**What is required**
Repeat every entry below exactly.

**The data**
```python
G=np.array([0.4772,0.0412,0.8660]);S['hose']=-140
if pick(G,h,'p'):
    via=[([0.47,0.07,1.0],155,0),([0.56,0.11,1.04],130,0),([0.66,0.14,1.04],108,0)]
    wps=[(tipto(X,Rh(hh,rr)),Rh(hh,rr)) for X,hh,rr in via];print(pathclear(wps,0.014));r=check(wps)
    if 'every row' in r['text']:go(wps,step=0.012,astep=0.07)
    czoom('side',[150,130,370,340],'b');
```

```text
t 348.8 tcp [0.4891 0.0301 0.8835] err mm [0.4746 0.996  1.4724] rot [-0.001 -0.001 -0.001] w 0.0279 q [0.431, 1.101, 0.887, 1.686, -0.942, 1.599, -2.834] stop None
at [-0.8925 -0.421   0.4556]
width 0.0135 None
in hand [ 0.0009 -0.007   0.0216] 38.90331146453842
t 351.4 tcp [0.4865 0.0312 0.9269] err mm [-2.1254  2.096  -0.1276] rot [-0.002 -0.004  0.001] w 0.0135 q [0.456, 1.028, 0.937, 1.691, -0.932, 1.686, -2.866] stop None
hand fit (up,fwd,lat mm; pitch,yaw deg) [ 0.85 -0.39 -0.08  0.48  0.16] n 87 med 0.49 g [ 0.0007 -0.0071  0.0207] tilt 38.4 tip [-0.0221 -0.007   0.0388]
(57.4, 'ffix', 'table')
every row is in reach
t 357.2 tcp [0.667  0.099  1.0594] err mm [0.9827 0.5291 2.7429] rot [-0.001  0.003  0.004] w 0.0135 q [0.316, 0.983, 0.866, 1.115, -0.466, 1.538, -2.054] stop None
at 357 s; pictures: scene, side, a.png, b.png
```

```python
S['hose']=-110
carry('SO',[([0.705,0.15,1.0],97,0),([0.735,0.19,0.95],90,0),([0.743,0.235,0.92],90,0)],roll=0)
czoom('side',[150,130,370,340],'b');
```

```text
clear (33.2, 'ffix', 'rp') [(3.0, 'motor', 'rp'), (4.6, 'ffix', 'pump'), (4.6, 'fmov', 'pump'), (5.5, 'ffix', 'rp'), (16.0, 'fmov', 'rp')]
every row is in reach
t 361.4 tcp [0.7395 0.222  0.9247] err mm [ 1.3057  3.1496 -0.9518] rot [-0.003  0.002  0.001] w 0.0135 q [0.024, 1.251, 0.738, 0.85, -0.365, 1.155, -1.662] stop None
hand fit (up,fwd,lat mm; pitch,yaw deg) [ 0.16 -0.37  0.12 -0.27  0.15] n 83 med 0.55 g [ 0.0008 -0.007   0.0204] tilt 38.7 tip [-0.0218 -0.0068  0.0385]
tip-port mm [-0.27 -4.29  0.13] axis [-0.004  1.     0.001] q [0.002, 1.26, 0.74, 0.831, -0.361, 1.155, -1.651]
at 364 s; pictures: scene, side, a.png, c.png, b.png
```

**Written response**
```python
G=np.array([0.4772,0.0412,0.8660]);S['hose']=-140
if pick(G,h,'p'):
    via=[([0.47,0.07,1.0],155,0),([0.56,0.11,1.04],130,0),([0.66,0.14,1.04],108,0)]
    wps=[(tipto(X,Rh(hh,rr)),Rh(hh,rr)) for X,hh,rr in via];print(pathclear(wps,0.014));r=check(wps)
    if 'every row' in r['text']:go(wps,step=0.012,astep=0.07)
    czoom('side',[150,130,370,340],'b');
```

```text
t 348.8 tcp [0.4891 0.0301 0.8835] err mm [0.4746 0.996  1.4724] rot [-0.001 -0.001 -0.001] w 0.0279 q [0.431, 1.101, 0.887, 1.686, -0.942, 1.599, -2.834] stop None
at [-0.8925 -0.421   0.4556]
width 0.0135 None
in hand [ 0.0009 -0.007   0.0216] 38.90331146453842
t 351.4 tcp [0.4865 0.0312 0.9269] err mm [-2.1254  2.096  -0.1276] rot [-0.002 -0.004  0.001] w 0.0135 q [0.456, 1.028, 0.937, 1.691, -0.932, 1.686, -2.866] stop None
hand fit (up,fwd,lat mm; pitch,yaw deg) [ 0.85 -0.39 -0.08  0.48  0.16] n 87 med 0.49 g [ 0.0007 -0.0071  0.0207] tilt 38.4 tip [-0.0221 -0.007   0.0388]
(57.4, 'ffix', 'table')
every row is in reach
t 357.2 tcp [0.667  0.099  1.0594] err mm [0.9827 0.5291 2.7429] rot [-0.001  0.003  0.004] w 0.0135 q [0.316, 0.983, 0.866, 1.115, -0.466, 1.538, -2.054] stop None
at 357 s; pictures: scene, side, a.png, b.png
```

```python
S['hose']=-110
carry('SO',[([0.705,0.15,1.0],97,0),([0.735,0.19,0.95],90,0),([0.743,0.235,0.92],90,0)],roll=0)
czoom('side',[150,130,370,340],'b');
```

```text
clear (33.2, 'ffix', 'rp') [(3.0, 'motor', 'rp'), (4.6, 'ffix', 'pump'), (4.6, 'fmov', 'pump'), (5.5, 'ffix', 'rp'), (16.0, 'fmov', 'rp')]
every row is in reach
t 361.4 tcp [0.7395 0.222  0.9247] err mm [ 1.3057  3.1496 -0.9518] rot [-0.003  0.002  0.001] w 0.0135 q [0.024, 1.251, 0.738, 0.85, -0.365, 1.155, -1.662] stop None
hand fit (up,fwd,lat mm; pitch,yaw deg) [ 0.16 -0.37  0.12 -0.27  0.15] n 83 med 0.55 g [ 0.0008 -0.007   0.0204] tilt 38.7 tip [-0.0218 -0.0068  0.0385]
tip-port mm [-0.27 -4.29  0.13] axis [-0.004  1.     0.001] q [0.002, 1.26, 0.74, 0.831, -0.361, 1.155, -1.651]
at 364 s; pictures: scene, side, a.png, c.png, b.png
```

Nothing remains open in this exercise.